The current is increases progressively in order to check also the limit to pain.
9.3 T FES
HE NEURAL BASES OF FOR BRAIN PLASTICITY
We are interested in the effect of FES on the brain, we can see the contraction on the periphery, but rehabilitation
is about training an exercise with a backward effect on the plasticity of the brain.
CORTICAL LEVEL EFFECTS OF FES
1. (Neuromuscular electrical stimulation) NMES augmented voluntary activations increase cortical excitability
with respect to voluntary activations alone or passive NMES.
Transcranial Magnetic Stimulation (TMS) to check for learning properties of different groups of people with
different training paradigms. The TMS was combined with VOL, then TMS alone and volition VOL alone. When the
training was using both NMES and VOL there was an increase in the motor evoke potential, in the learning
process.
2. NMES combined with voluntary effort improves the prediction of sensory consequences of motor
commands.
The use of fMRI on healthy subjects allowed to compare the cortical activity induced by the 3 cases.
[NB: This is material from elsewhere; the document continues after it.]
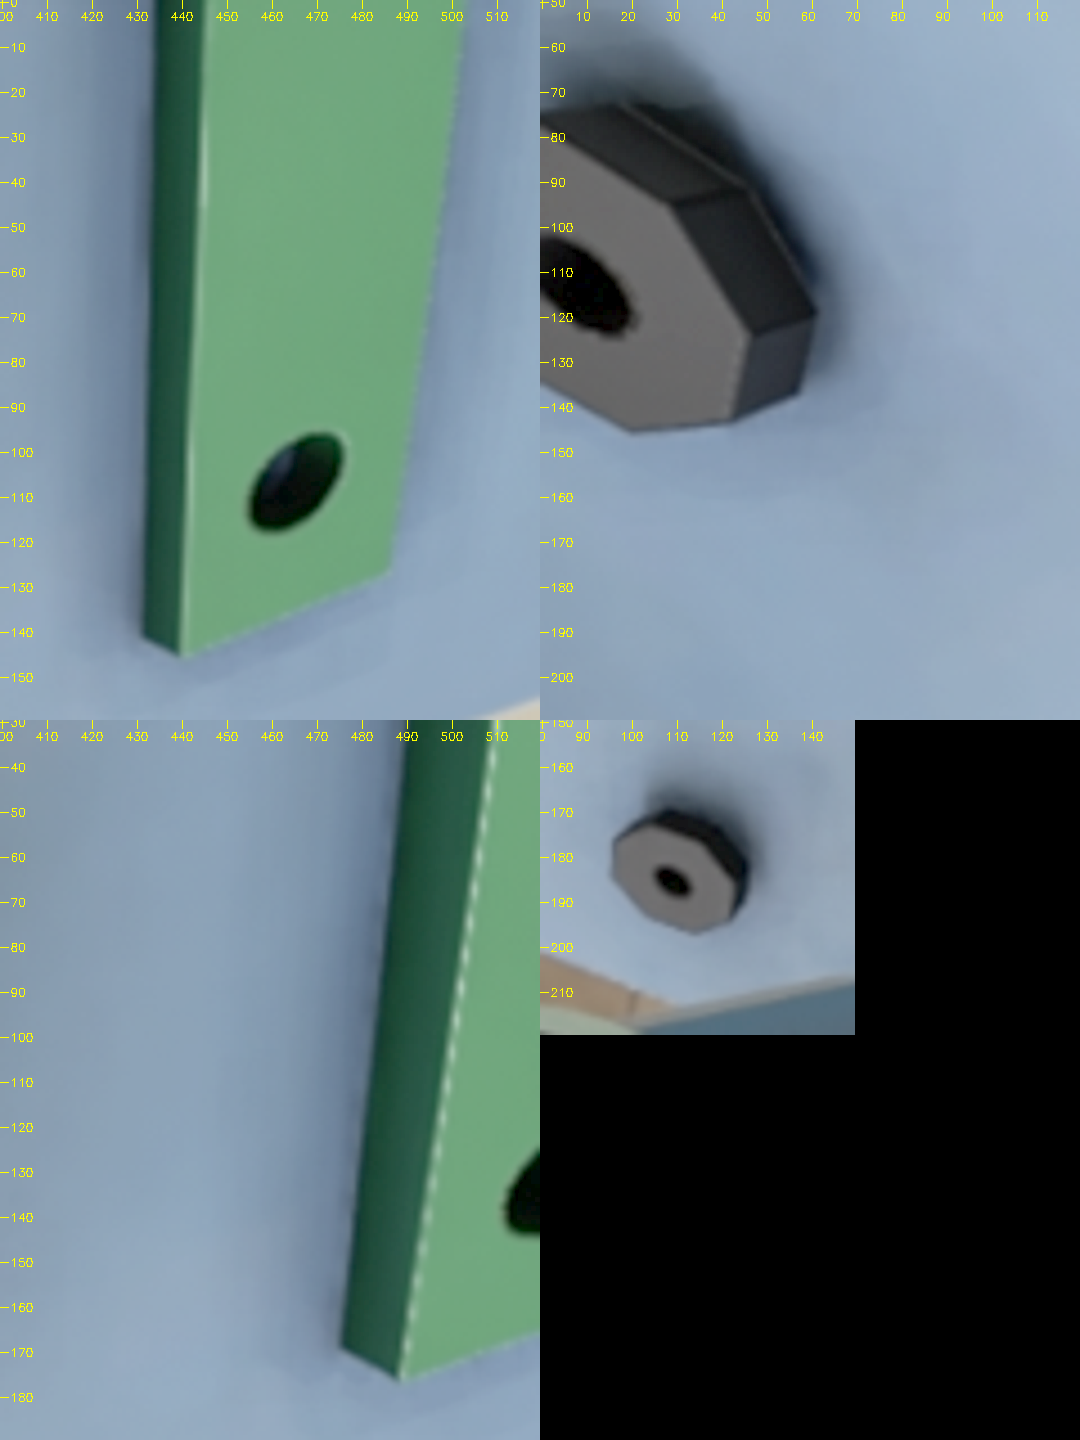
NMES when
combined with VOL showed a higher cerebellar activity compared to the only NMES and a reduced bilateral
activity in the 2° somatosensory areas w.r.t the only VOL. Interpretation of results was improved by the use of
fMRI. Neuroplasticity is maximally optimized when FES is combined with VOL, the FES should be connected to the
intention of the subject, when available.
3. The NMES augmented proprioception in the context of volitional intent produced a higher activation than
NMES augmented proprioception in the absence of volitional movement.
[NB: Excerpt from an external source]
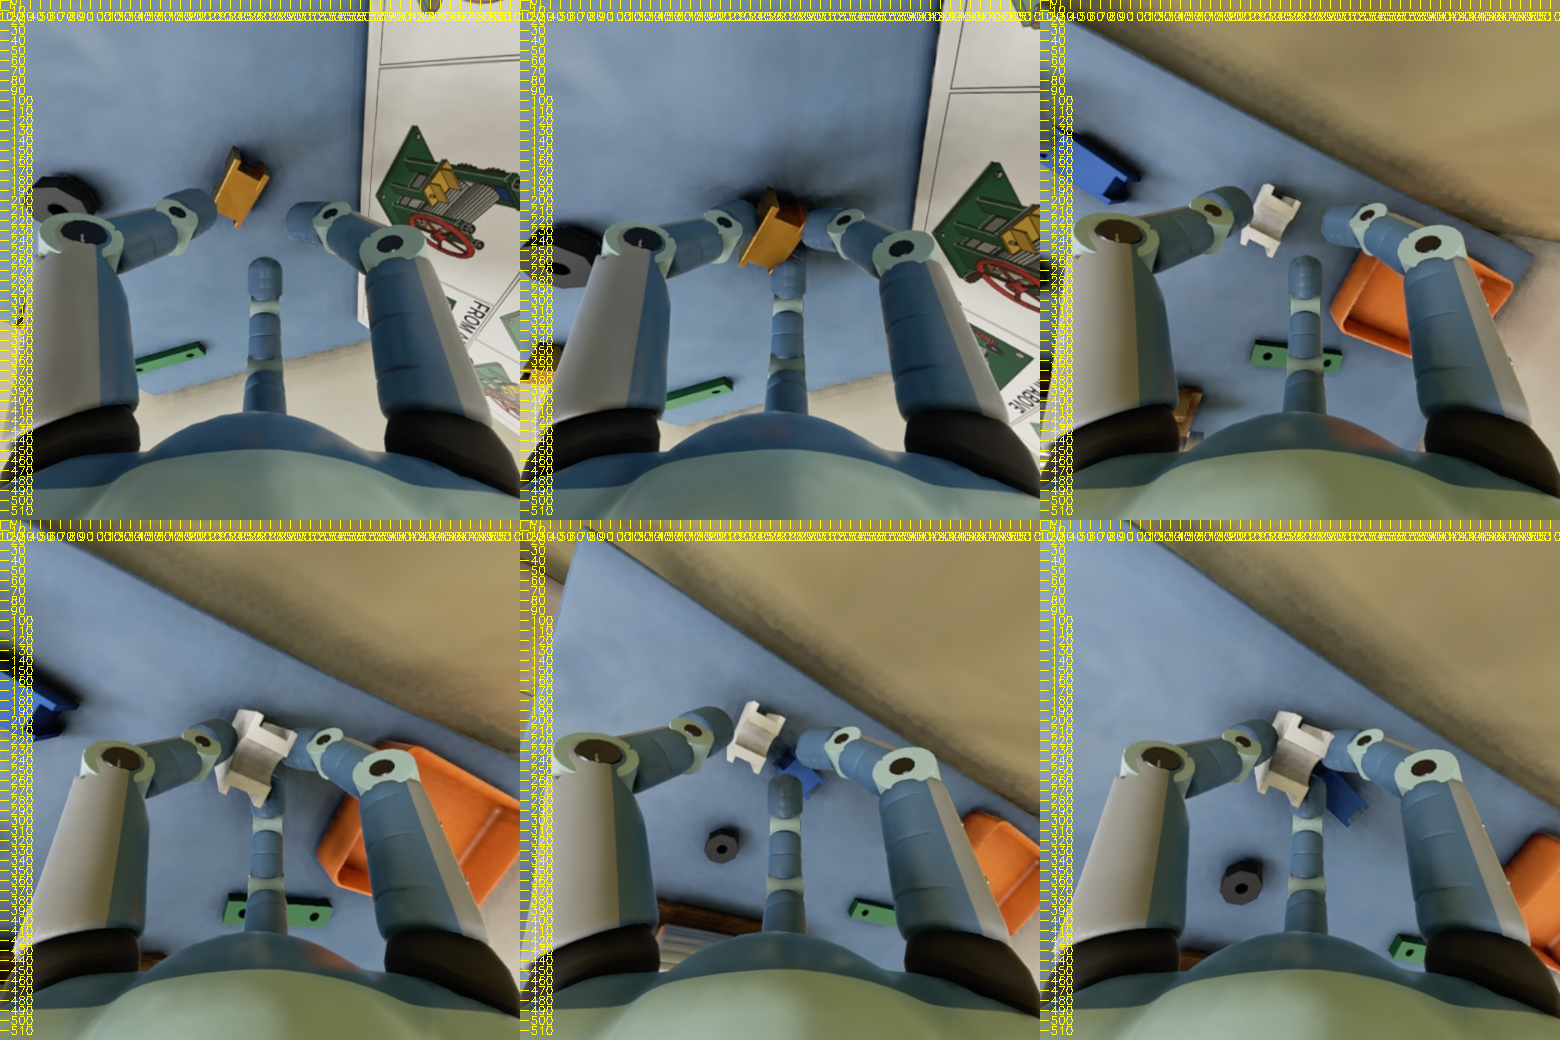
We use a factorial design, when doing an experiment with multiple factors, there are different conditions that
could happen, we design the experiment to study all of them and we compare the conditions. The sequence of
conditions is randomized.
Here the FES can be on/off, and the VOL can be on/off as well, so the 4 conditions are: VOL+FES, only VOL, only
FES, passive (somebody is moving the articulation). We could see an activation for S1 and M1 for the ankle, which
are connected to the contrast: [(FES+VOL)-VOL]:[FES-PASS], which means: the FES in the context of Volitional
activity w.r.t Fes in a context of a passive activity.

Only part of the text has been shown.